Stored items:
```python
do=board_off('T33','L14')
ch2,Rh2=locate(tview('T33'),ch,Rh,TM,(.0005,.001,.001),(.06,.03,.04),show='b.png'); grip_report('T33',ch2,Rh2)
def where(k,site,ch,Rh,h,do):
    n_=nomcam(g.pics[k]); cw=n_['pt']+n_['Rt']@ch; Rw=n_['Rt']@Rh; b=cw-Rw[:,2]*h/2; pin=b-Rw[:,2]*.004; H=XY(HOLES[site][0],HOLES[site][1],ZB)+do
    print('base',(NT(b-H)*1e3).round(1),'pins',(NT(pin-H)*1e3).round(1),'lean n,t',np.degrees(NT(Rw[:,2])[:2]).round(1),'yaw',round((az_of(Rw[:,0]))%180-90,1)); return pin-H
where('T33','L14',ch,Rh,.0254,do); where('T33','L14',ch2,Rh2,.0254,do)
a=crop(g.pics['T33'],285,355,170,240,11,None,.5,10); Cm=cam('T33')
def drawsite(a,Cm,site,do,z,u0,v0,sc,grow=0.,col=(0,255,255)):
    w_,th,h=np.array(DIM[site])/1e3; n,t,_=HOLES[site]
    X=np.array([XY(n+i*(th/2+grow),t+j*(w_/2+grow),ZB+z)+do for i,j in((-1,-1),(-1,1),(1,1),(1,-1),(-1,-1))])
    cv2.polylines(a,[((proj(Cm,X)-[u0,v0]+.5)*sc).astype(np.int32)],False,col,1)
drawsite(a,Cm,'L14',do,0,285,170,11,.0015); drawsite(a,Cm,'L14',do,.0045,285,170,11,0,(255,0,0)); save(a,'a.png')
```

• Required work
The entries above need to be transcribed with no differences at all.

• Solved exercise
```python
do=board_off('T33','L14')
ch2,Rh2=locate(tview('T33'),ch,Rh,TM,(.0005,.001,.001),(.06,.03,.04),show='b.png'); grip_report('T33',ch2,Rh2)
def where(k,site,ch,Rh,h,do):
    n_=nomcam(g.pics[k]); cw=n_['pt']+n_['Rt']@ch; Rw=n_['Rt']@Rh; b=cw-Rw[:,2]*h/2; pin=b-Rw[:,2]*.004; H=XY(HOLES[site][0],HOLES[site][1],ZB)+do
    print('base',(NT(b-H)*1e3).round(1),'pins',(NT(pin-H)*1e3).round(1),'lean n,t',np.degrees(NT(Rw[:,2])[:2]).round(1),'yaw',round((az_of(Rw[:,0]))%180-90,1)); return pin-H
where('T33','L14',ch,Rh,.0254,do); where('T33','L14',ch2,Rh2,.0254,do)
a=crop(g.pics['T33'],285,355,170,240,11,None,.5,10); Cm=cam('T33')
def drawsite(a,Cm,site,do,z,u0,v0,sc,grow=0.,col=(0,255,255)):
    w_,th,h=np.array(DIM[site])/1e3; n,t,_=HOLES[site]
    X=np.array([XY(n+i*(th/2+grow),t+j*(w_/2+grow),ZB+z)+do for i,j in((-1,-1),(-1,1),(1,1),(1,-1),(-1,-1))])
    cv2.polylines(a,[((proj(Cm,X)-[u0,v0]+.5)*sc).astype(np.int32)],False,col,1)
drawsite(a,Cm,'L14',do,0,285,170,11,.0015); drawsite(a,Cm,'L14',do,.0045,285,170,11,0,(255,0,0)); save(a,'a.png')
```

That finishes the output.